In 8th grade, students nationwide take a career assessment and then are given a list of which careers might fit their interests and talents. When Jonas’ then eighth-grade son brought home a list of potential careers and “firefighter” wasn’t even on the list of possibilities, he knew he needed to do something for the future of the industry.
“I had a vision at that point,” he said. “Four years ago, I presented a plan to address this issue to former Chief [Scott] Owen and he granted me permission to start the process of building a program to address our lack of applicants. The focus of our plan was to recruit local people from Marshfield and the surrounding communities to apply to our fire department,” said Jonas.
The plan was modeled after other local businesses, such as H&S and A&B Process Systems, that have had success recruiting young interest through school apprenticeship programs and other initiatives.
“The real goal here is for us to hire local people, as they tend to stay in the area,” said Jonas. “This benefits not only us as a department but other departments and volunteer departments in the area.”
Jonas first reached out to Marshfield High School, Columbus High School and Mid-State Technical College.
“Together, we built a ‘pathway’ for high school juniors and seniors to earn college credits towards fire and EMS certification (The Firefighter Tech. Academy),” he explained, adding that the training provided can also be used for those interested in volunteer firefighting.
“I also have a heart for volunteer departments,” said Jonas. “With the average volunteer age being 50, it’s important to recruit young people interested in helping and provide them a way to do so.”

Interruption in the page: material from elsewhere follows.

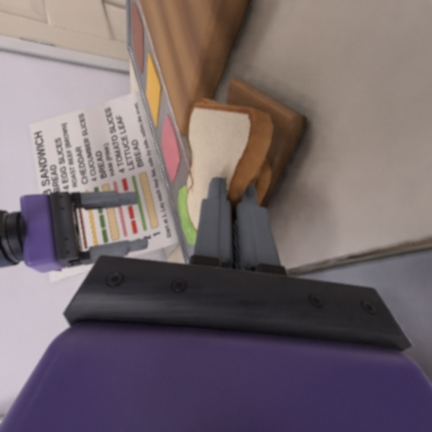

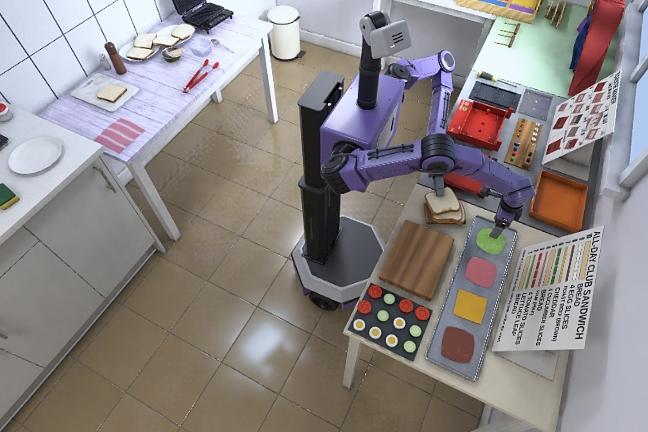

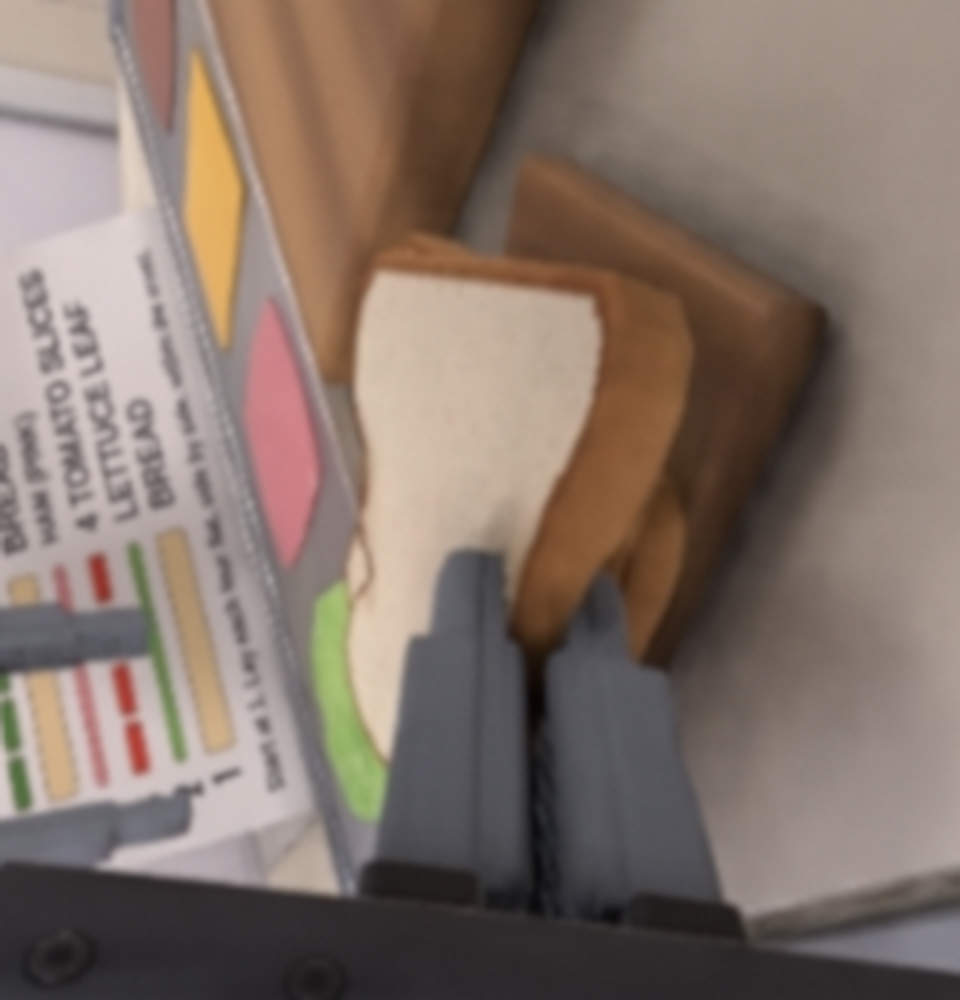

To further improve exposure to high school students within Central Wisconsin, Jonas and team have also partnered with the Marshfield Chamber of Commerce and Industry (MACCI) and Pathway Partners to allow for MFRD to be listed as a job shadow option for students within the area.
“This will allow for students from Marshfield and the surrounding communities to job shadow our department for up to three weeks to determine if this career is one that they would be interested in,” said Jonas.
High school students can job shadow and learn the daily routines of MFRD firefighters/paramedics and gain a basic knowledge of fire behavior, equipment/tools used to mitigate an emergency scene, and even earn college credit towards a career in firefighting through the Firefighter Technician Academy at MSTC.
Jonas hopes that the program’s success locally can inspire other departments and be adapted in other areas to help meet their staffing needs.
“My hope is to share this program with other departments within Wisconsin to improve our statewide application numbers,” said Jonas. “My vision for the program is to work together with the volunteer services, especially in our area. We currently rely on our first responders for EMS first response, and I’d like to see the MFRD first respond for fires within our neighboring communities. I’d love to see local students participate in these programs and join their local volunteer fire departments, while working towards the goal of becoming a professional firefighter / Paramedic, if they choose to do so.”